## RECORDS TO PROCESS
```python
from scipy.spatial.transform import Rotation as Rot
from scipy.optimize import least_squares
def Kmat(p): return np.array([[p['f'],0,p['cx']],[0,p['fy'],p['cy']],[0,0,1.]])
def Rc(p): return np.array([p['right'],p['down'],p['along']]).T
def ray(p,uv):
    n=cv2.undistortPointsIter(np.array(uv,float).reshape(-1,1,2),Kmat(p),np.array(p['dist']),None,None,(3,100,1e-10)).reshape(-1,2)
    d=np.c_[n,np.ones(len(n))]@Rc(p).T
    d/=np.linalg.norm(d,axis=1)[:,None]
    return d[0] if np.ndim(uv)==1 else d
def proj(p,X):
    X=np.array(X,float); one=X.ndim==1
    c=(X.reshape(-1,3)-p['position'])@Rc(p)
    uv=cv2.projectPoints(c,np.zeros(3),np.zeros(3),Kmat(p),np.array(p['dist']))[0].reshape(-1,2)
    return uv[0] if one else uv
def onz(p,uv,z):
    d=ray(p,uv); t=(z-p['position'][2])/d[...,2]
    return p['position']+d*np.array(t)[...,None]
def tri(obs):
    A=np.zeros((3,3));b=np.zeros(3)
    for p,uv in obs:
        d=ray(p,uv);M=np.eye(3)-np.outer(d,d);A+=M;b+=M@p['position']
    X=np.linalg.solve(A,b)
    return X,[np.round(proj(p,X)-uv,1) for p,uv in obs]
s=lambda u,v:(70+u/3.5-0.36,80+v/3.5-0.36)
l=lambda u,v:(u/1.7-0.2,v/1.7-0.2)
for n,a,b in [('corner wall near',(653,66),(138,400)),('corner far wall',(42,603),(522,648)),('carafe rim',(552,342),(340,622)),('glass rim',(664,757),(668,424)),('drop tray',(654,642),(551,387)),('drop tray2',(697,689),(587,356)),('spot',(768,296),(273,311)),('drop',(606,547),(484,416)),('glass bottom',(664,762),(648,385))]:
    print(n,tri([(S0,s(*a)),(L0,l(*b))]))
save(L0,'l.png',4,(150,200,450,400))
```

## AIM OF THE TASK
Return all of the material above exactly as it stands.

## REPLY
```python
from scipy.spatial.transform import Rotation as Rot
from scipy.optimize import least_squares
def Kmat(p): return np.array([[p['f'],0,p['cx']],[0,p['fy'],p['cy']],[0,0,1.]])
def Rc(p): return np.array([p['right'],p['down'],p['along']]).T
def ray(p,uv):
    n=cv2.undistortPointsIter(np.array(uv,float).reshape(-1,1,2),Kmat(p),np.array(p['dist']),None,None,(3,100,1e-10)).reshape(-1,2)
    d=np.c_[n,np.ones(len(n))]@Rc(p).T
    d/=np.linalg.norm(d,axis=1)[:,None]
    return d[0] if np.ndim(uv)==1 else d
def proj(p,X):
    X=np.array(X,float); one=X.ndim==1
    c=(X.reshape(-1,3)-p['position'])@Rc(p)
    uv=cv2.projectPoints(c,np.zeros(3),np.zeros(3),Kmat(p),np.array(p['dist']))[0].reshape(-1,2)
    return uv[0] if one else uv
def onz(p,uv,z):
    d=ray(p,uv); t=(z-p['position'][2])/d[...,2]
    return p['position']+d*np.array(t)[...,None]
def tri(obs):
    A=np.zeros((3,3));b=np.zeros(3)
    for p,uv in obs:
        d=ray(p,uv);M=np.eye(3)-np.outer(d,d);A+=M;b+=M@p['position']
    X=np.linalg.solve(A,b)
    return X,[np.round(proj(p,X)-uv,1) for p,uv in obs]
s=lambda u,v:(70+u/3.5-0.36,80+v/3.5-0.36)
l=lambda u,v:(u/1.7-0.2,v/1.7-0.2)
for n,a,b in [('corner wall near',(653,66),(138,400)),('corner far wall',(42,603),(522,648)),('carafe rim',(552,342),(340,622)),('glass rim',(664,757),(668,424)),('drop tray',(654,642),(551,387)),('drop tray2',(697,689),(587,356)),('spot',(768,296),(273,311)),('drop',(606,547),(484,416)),('glass bottom',(664,762),(648,385))]:
    print(n,tri([(S0,s(*a)),(L0,l(*b))]))
save(L0,'l.png',4,(150,200,450,400))
```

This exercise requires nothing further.